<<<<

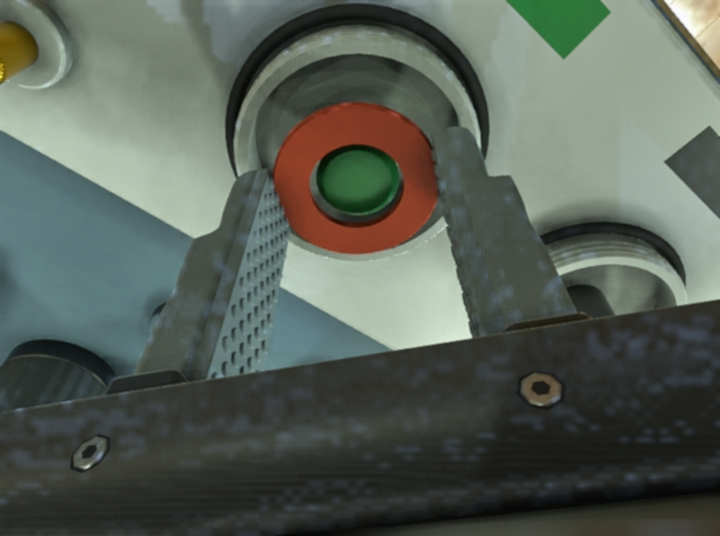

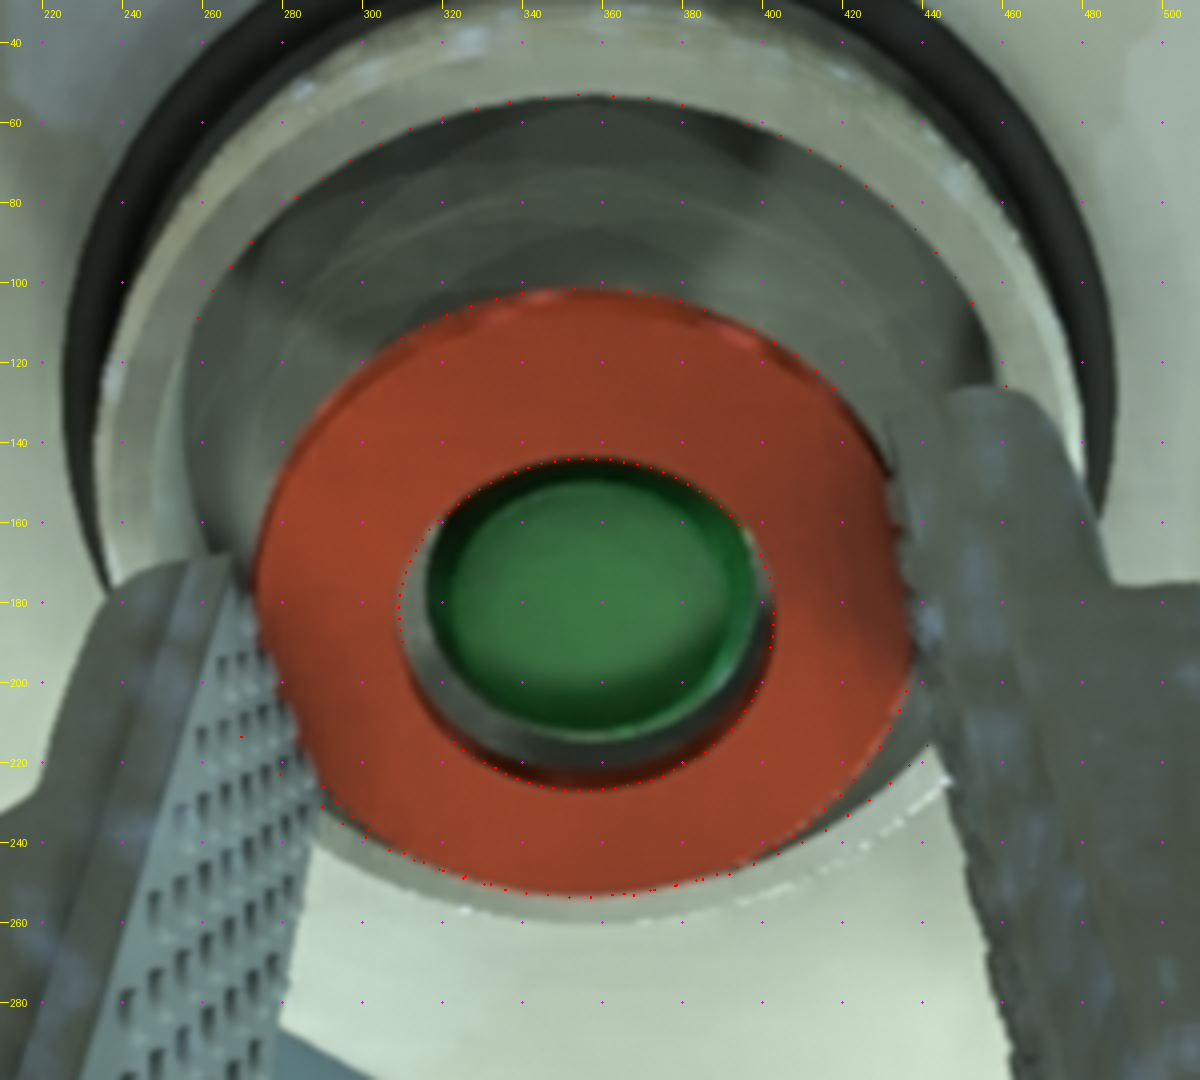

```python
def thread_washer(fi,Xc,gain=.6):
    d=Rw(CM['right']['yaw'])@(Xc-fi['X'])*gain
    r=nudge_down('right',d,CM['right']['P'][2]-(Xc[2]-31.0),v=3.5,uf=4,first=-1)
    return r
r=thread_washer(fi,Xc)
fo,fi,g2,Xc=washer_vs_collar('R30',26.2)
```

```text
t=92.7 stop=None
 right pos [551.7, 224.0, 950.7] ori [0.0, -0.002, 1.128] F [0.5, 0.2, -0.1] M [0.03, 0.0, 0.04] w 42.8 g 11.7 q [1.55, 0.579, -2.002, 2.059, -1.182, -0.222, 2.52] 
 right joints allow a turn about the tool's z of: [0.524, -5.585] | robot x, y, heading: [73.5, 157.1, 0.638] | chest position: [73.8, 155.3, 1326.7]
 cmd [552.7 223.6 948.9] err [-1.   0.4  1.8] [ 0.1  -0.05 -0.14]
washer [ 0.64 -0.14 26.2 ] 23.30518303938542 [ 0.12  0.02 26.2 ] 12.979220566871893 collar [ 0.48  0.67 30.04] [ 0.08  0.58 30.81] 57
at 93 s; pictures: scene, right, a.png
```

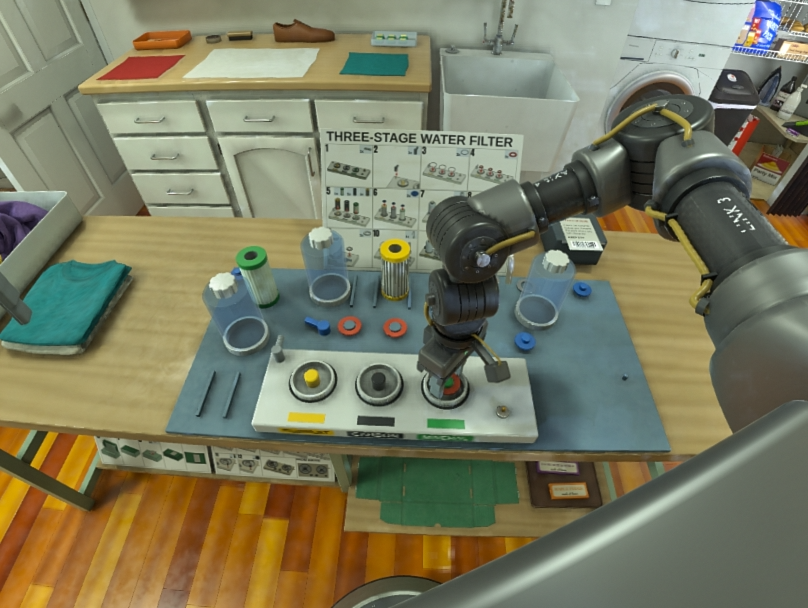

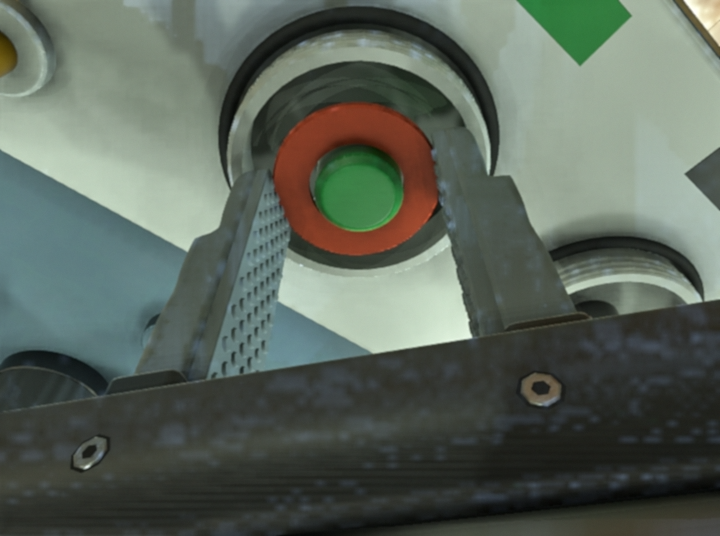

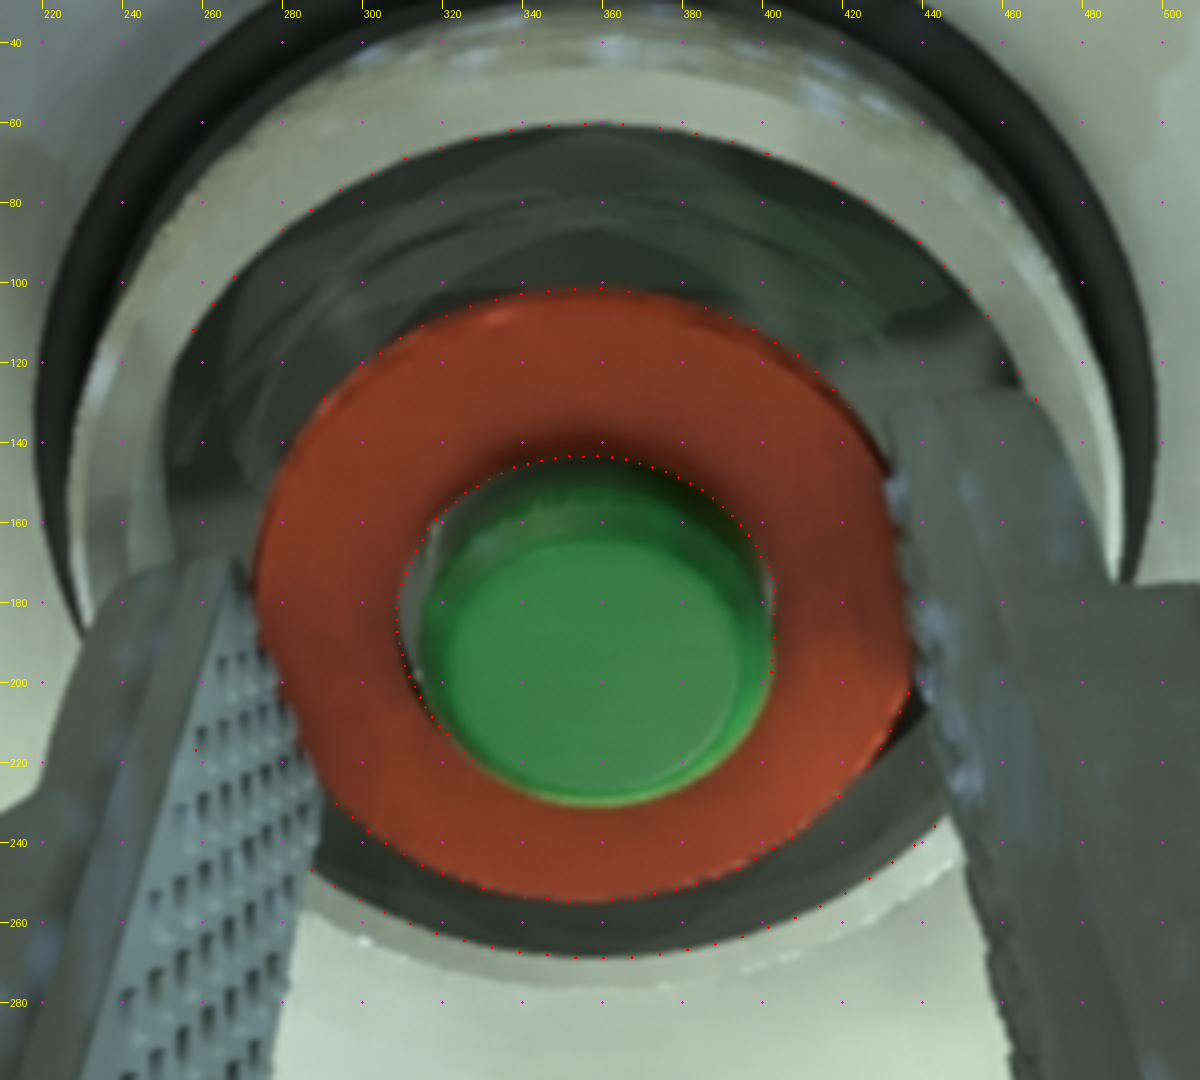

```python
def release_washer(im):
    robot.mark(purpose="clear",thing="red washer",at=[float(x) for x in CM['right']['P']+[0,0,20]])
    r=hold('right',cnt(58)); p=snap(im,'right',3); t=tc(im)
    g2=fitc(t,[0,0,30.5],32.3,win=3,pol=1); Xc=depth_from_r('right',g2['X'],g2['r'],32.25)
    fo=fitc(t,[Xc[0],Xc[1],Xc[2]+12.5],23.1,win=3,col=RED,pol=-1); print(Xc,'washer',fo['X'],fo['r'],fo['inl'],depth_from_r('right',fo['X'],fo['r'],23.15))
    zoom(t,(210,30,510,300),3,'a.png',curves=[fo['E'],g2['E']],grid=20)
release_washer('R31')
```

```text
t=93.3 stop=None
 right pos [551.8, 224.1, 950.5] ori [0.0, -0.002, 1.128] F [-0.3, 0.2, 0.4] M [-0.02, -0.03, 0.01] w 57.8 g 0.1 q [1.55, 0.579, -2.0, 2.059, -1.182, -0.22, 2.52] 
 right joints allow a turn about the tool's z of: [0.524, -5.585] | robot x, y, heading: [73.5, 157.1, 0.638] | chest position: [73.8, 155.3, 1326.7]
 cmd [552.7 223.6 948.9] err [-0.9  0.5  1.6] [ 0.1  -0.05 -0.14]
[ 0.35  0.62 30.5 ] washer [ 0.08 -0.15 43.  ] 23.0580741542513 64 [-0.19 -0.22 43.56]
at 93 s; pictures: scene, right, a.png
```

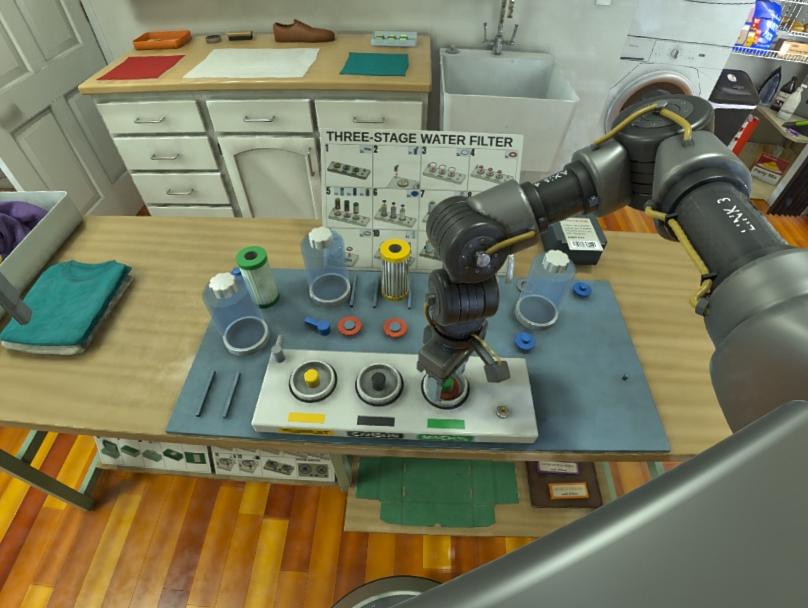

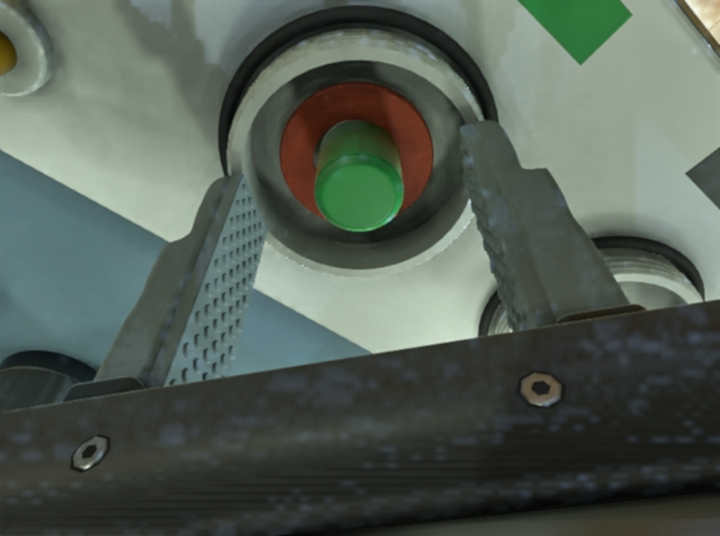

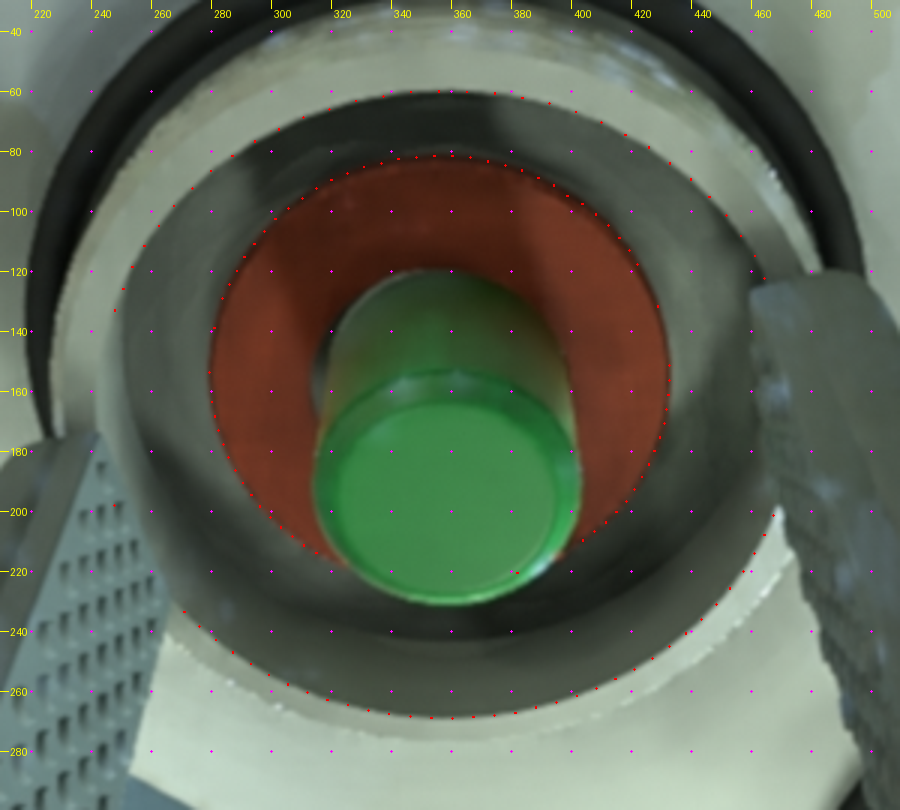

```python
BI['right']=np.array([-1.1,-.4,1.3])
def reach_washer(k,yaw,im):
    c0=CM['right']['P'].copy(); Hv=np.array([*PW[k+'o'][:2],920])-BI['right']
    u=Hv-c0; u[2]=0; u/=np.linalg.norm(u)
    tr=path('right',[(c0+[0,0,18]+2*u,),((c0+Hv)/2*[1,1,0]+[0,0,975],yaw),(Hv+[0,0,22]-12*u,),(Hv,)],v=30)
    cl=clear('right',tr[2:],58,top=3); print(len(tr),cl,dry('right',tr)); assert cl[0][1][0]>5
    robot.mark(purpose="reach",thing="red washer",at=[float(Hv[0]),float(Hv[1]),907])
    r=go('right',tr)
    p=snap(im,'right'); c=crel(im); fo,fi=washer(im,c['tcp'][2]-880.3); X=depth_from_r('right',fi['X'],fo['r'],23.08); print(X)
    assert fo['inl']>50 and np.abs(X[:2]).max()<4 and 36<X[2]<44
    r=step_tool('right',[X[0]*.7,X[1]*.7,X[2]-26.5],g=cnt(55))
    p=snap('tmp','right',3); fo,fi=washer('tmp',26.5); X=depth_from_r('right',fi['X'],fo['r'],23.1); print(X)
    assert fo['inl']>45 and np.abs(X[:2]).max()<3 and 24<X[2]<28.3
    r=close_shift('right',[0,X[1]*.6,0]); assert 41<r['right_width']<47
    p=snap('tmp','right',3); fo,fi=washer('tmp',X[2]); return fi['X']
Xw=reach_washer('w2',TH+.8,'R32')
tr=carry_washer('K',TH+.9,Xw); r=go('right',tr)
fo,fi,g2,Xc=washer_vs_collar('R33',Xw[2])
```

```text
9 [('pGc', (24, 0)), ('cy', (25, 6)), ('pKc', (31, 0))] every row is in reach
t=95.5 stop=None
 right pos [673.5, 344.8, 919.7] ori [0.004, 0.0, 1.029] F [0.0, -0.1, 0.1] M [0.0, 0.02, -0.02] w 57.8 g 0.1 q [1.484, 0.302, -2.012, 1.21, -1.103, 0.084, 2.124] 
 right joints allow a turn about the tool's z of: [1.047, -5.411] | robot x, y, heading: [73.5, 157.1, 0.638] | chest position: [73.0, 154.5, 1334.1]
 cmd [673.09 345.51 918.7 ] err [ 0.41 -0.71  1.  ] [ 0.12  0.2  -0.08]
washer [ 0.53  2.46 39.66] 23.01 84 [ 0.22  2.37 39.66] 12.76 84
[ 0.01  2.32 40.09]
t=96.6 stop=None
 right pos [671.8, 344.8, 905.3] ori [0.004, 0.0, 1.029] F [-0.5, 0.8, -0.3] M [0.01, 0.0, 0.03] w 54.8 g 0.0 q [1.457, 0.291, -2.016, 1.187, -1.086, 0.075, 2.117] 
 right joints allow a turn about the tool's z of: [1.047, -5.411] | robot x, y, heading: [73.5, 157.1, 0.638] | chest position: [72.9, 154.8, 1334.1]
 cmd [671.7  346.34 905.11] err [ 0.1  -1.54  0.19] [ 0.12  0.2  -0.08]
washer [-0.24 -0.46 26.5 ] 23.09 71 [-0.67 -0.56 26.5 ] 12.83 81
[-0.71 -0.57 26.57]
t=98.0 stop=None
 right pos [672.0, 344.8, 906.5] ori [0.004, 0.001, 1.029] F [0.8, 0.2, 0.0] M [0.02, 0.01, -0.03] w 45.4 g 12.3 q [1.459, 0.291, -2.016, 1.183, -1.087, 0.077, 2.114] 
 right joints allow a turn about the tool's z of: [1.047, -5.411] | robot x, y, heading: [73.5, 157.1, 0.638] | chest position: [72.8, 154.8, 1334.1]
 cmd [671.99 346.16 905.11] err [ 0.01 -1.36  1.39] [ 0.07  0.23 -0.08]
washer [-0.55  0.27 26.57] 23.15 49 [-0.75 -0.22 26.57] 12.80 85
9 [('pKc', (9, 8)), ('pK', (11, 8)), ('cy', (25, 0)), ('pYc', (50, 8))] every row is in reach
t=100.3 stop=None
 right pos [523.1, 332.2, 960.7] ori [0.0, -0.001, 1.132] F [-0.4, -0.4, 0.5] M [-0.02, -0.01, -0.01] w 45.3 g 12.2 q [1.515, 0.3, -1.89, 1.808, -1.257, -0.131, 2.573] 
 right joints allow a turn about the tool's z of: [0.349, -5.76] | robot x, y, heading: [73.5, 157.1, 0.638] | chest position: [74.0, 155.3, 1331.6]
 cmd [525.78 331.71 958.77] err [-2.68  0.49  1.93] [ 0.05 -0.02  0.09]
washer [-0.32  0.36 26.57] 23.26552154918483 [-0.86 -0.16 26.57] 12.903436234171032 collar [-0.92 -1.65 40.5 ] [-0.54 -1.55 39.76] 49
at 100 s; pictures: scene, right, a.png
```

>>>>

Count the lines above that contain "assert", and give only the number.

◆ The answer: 4